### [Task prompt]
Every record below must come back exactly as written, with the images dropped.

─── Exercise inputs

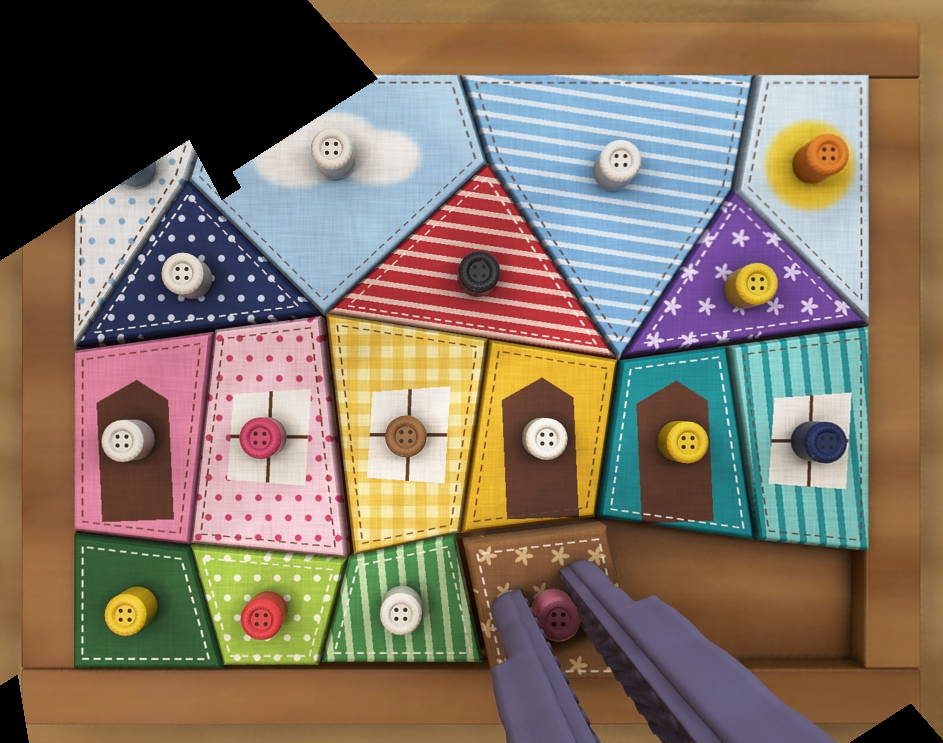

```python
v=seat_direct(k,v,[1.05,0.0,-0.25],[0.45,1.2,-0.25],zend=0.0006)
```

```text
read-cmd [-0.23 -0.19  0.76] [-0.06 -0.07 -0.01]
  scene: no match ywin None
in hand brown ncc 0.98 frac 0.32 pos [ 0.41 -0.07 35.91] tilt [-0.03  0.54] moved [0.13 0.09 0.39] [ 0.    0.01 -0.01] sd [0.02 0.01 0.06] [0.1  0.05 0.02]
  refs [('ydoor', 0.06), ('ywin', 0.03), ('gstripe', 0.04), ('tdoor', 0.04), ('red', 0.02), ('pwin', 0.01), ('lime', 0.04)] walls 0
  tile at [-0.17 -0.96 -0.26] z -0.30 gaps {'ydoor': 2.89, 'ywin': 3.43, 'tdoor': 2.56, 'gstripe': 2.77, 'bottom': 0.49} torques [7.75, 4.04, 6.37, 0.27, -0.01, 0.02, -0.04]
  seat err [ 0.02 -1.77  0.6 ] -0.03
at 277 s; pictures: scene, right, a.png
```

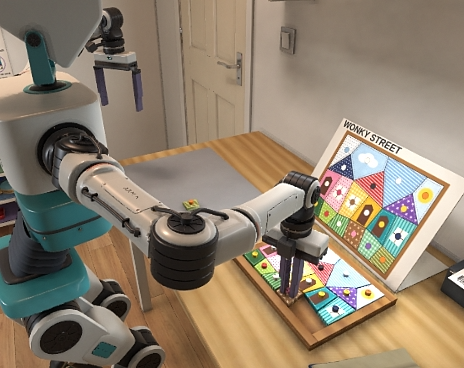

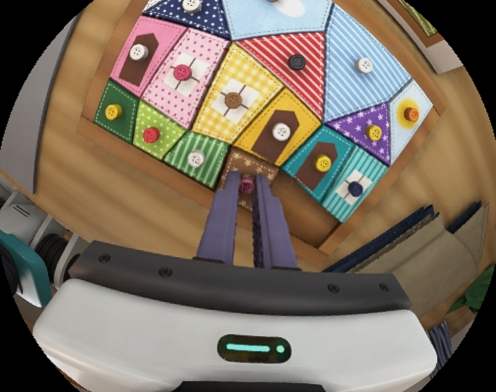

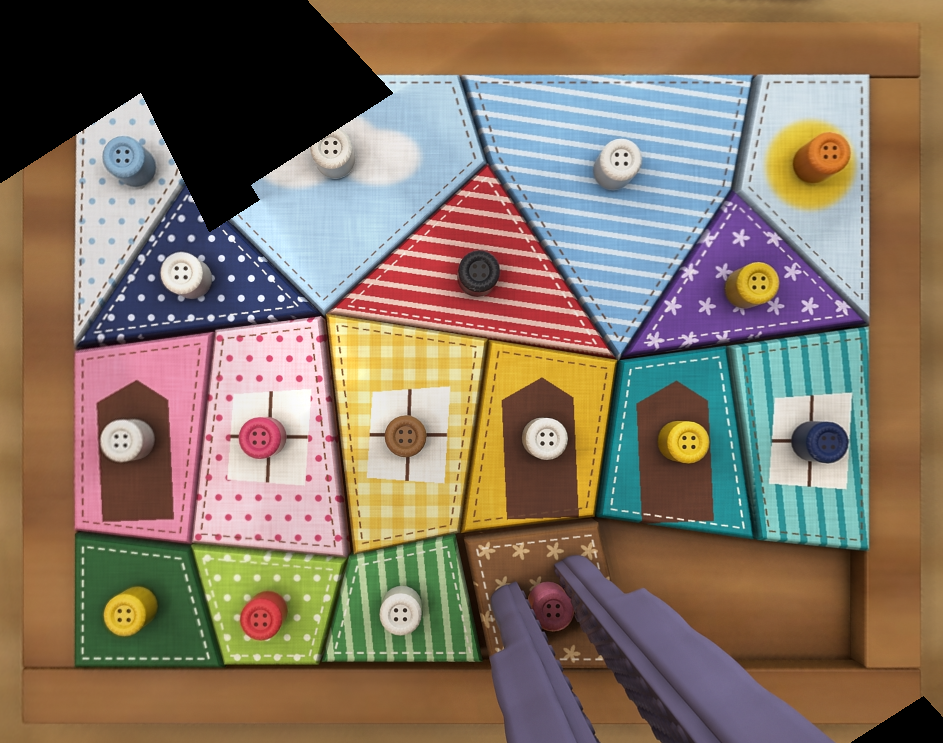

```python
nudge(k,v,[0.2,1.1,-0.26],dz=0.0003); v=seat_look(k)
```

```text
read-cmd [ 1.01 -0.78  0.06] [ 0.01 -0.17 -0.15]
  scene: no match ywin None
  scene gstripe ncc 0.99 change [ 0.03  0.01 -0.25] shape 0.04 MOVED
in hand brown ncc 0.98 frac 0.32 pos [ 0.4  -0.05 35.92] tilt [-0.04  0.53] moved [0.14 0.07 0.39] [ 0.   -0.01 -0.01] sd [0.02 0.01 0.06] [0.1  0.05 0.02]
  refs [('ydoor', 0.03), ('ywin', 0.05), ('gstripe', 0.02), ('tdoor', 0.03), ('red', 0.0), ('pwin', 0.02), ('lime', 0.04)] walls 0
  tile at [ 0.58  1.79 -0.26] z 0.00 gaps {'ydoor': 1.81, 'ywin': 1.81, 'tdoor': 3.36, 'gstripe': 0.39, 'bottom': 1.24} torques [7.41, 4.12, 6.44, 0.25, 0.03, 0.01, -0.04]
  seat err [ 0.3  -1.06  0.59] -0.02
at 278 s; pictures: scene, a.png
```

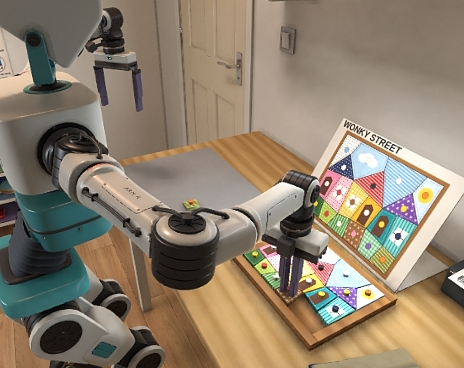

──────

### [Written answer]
```python
v=seat_direct(k,v,[1.05,0.0,-0.25],[0.45,1.2,-0.25],zend=0.0006)
```

```text
read-cmd [-0.23 -0.19  0.76] [-0.06 -0.07 -0.01]
  scene: no match ywin None
in hand brown ncc 0.98 frac 0.32 pos [ 0.41 -0.07 35.91] tilt [-0.03  0.54] moved [0.13 0.09 0.39] [ 0.    0.01 -0.01] sd [0.02 0.01 0.06] [0.1  0.05 0.02]
  refs [('ydoor', 0.06), ('ywin', 0.03), ('gstripe', 0.04), ('tdoor', 0.04), ('red', 0.02), ('pwin', 0.01), ('lime', 0.04)] walls 0
  tile at [-0.17 -0.96 -0.26] z -0.30 gaps {'ydoor': 2.89, 'ywin': 3.43, 'tdoor': 2.56, 'gstripe': 2.77, 'bottom': 0.49} torques [7.75, 4.04, 6.37, 0.27, -0.01, 0.02, -0.04]
  seat err [ 0.02 -1.77  0.6 ] -0.03
at 277 s; pictures: scene, right, a.png
```




```python
nudge(k,v,[0.2,1.1,-0.26],dz=0.0003); v=seat_look(k)
```

```text
read-cmd [ 1.01 -0.78  0.06] [ 0.01 -0.17 -0.15]
  scene: no match ywin None
  scene gstripe ncc 0.99 change [ 0.03  0.01 -0.25] shape 0.04 MOVED
in hand brown ncc 0.98 frac 0.32 pos [ 0.4  -0.05 35.92] tilt [-0.04  0.53] moved [0.14 0.07 0.39] [ 0.   -0.01 -0.01] sd [0.02 0.01 0.06] [0.1  0.05 0.02]
  refs [('ydoor', 0.03), ('ywin', 0.05), ('gstripe', 0.02), ('tdoor', 0.03), ('red', 0.0), ('pwin', 0.02), ('lime', 0.04)] walls 0
  tile at [ 0.58  1.79 -0.26] z 0.00 gaps {'ydoor': 1.81, 'ywin': 1.81, 'tdoor': 3.36, 'gstripe': 0.39, 'bottom': 1.24} torques [7.41, 4.12, 6.44, 0.25, 0.03, 0.01, -0.04]
  seat err [ 0.3  -1.06  0.59] -0.02
at 278 s; pictures: scene, a.png
```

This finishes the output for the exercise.